There is a growing interest in the inhabitants of underwater worlds, which hopefully will bode well for their continuing survival.

Species of coral are thriving in some of the world's saltiest and warmest waters, here in the Arabian Gulf. Their survival could provide answers as to why they are dying out elsewhere.

The US National Oceanic and Atmospheric Administration said about 12 per cent of the world's reefs had suffered bleaching in the past year because of rising sea temperatures. About half of these, an area of 12,000 square kilometres of coral, could be lost for ever.

The Lost Chambers Aquarium at Atlantis The Palm is playing a key role in protecting species indigenous to the Arabian Gulf, including coral.

Aquarium experts continually monitor coral and fish species in their many tanks, in water conditions similar to that in the Gulf, to assess how they adapt and develop. Anything unusual or of scientific interest is shared with other marine experts and aquariologists.

"The Gulf is a very hostile environment. It is very hot, and very salty, yet there are 65 species of coral here that are thriving,” said Nicholas Derbyshire, manager of animal acquisitions and fish husbandry for The Lost Chambers.

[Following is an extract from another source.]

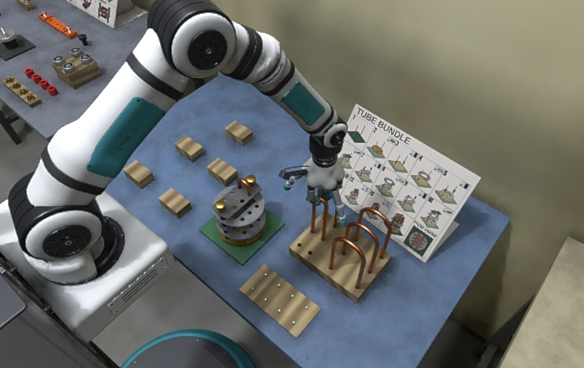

"Nobody fully understands how that is possible.

"Scientists believe the key to reef survival is already here, with the way coral off the UAE has adapted to such salty waters.”

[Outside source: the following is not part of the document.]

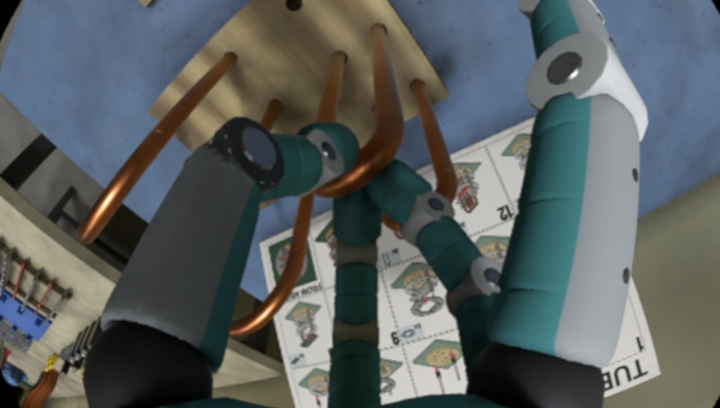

Last year, the aquarium also released 3,000 hammour fingerlings, a fish species popular with commercial fishermen, to help educate schoolchildren on the importance of conservation programmes.

The fingerlings were bred by the Marine Resource Research Centre of the Ministry of the Environment and Water and released off Nasimi Beach.

A similar programme will take place later this year.

Marine experts also educate aquarium visitors about sharks and rays to improve the public image and our understanding of the creatures.

This programme includes a shark and ray feeding tank, where people can climb in and feed the fish by hand.

Mr Derbyshire said most people left with a different idea of sharks and rays.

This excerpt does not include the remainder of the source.